360 Riot Walk was produced through the support of the Basically Good Media Lab at Emily Carr University of Art & Design where I teach. Sean Arden and Maria Lantin provided access to the 360 camera, software and editing equipment. They also gave invaluable advice and guidance for the production team of Arian Jacobs and Adiba Muzaffar, graduates of the Bachelors and Masters programs respectively, who shot the footage for the thirteen tour stops on an Insta360 One camera. Arian and Adiba also colourized and composited the over eighty archival photographs and documents into the 360 photographs they had taken. Pano2VR 360 editing software was used to create the navigation and interaction for the various visual and audio elements. I worked with the translators, recorded the voiceovers in the four languages, then edited the soundtracks.
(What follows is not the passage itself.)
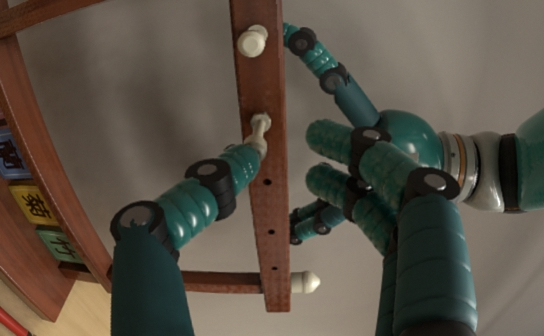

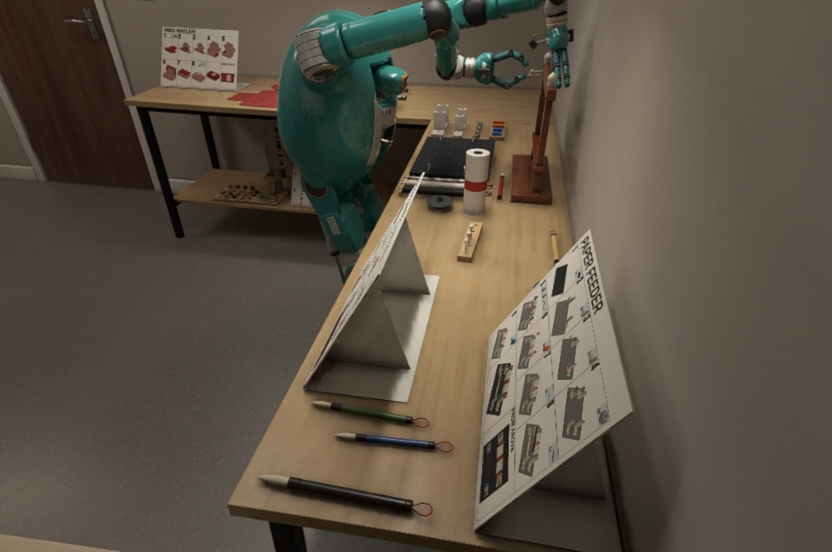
This was another new experience for me, for I had had almost no experience with audio and also didn’t understand Japanese, Punjabi nor much Cantonese (and still don’t). The translators were very generous and patient with me.
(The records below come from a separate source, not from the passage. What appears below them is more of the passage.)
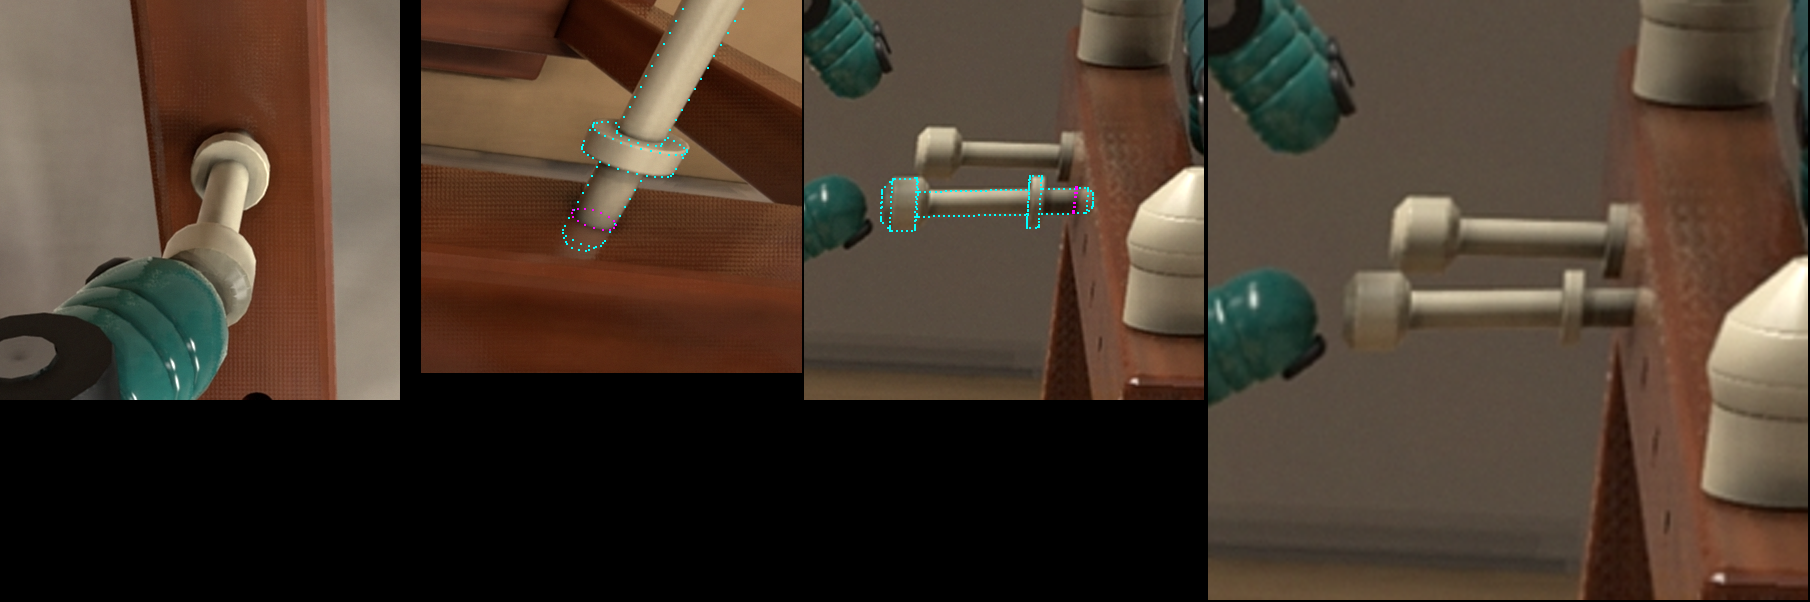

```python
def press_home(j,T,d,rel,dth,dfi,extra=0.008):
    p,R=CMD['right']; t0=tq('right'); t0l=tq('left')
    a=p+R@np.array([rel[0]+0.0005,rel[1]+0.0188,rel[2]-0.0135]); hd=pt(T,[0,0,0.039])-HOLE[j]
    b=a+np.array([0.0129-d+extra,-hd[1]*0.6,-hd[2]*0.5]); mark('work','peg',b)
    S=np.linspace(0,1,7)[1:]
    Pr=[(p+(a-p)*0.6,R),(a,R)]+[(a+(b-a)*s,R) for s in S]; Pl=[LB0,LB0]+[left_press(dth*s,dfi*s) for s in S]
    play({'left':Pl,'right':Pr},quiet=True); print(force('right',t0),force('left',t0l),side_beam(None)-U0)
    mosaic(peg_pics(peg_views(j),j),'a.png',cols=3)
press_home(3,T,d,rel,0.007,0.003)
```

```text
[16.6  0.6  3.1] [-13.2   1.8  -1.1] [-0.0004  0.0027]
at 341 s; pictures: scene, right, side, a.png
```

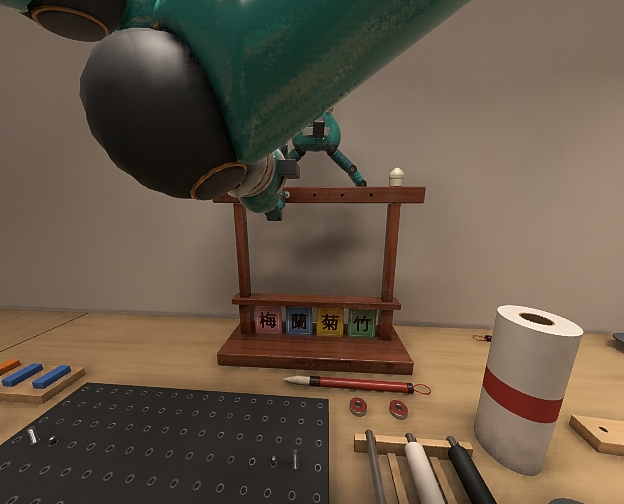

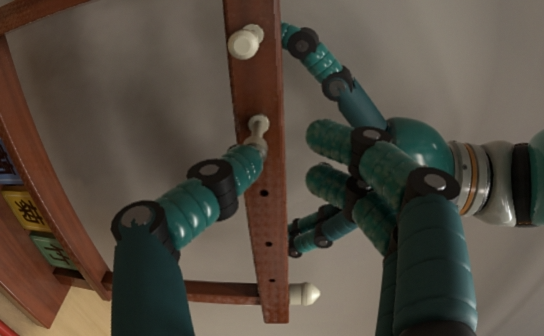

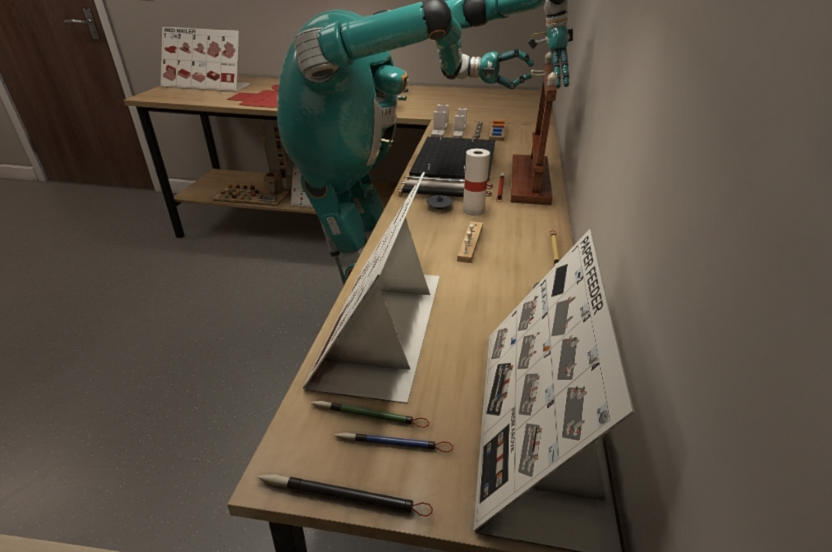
The project was launched on July 27, 2019 at the Sun Yat-Sen Chinese Classical Garden, which was a partner and host for project. Guided tours were given at the Powell Street Festival the following weekend, with more on September 7 and 8, the anniversary of the riots; these were at the Carnegie Community Centre and the Sun Yat-Sen Chinese Classical Garden. Participants were set up with an iPad and headphones and shown how to navigate the 360 video.
In 2020, the 360 tour was significantly revised with upgraded visual elements, updated instructions in both text and video formats, and an actual website instead of just a bunch of 360 files sitting in a folder in a server. More research was conducted, more archival images were included, and every photograph, from the historic documents to the 360 photographs of each of the tour stops, was digitally enhanced, painstakingly re-colourized and re-composited. New graphics were created with a new logo, and new voiceovers were recording and edited. Efforts went into making the project more accessible, such as providing the scripts in the four languages, keyboard accessibility to navigate the tour without needing to use a mouse, creating instructional videos, and a video excerpt capturing some of the tour itself.
Also in 2020 was the rise of COVID-19 that affected the production workflow and plans for guided tours in the fall. And in some ways what was even more remarkable were the protests that erupted in the US, Canada and overseas following the deaths of George Floyd, Breonna Taylor and too many more black people for far too long a time. The rise of the Black Lives Matter movement and public awareness of systemic racisms across all sectors of society and particularly the dominant cultures, has created an environment that didn’t exist quite yet in 2019 when this project was launched.
360 Riot Walk uses 360 video technology to raise awareness of this historic event as a way to encourage dialogue and reflection on who has the right to live here. The recent increase in anti-Asian, anti-Black, anti-Muslim and anti-indigenous violence are all part of the legacy of historic and current racisms. Much has been gained from a human rights perspective since the formative decades of Vancouver’s, British Columbia’s and Canada’s founding, but the struggle remains to achieve equality and justice for all.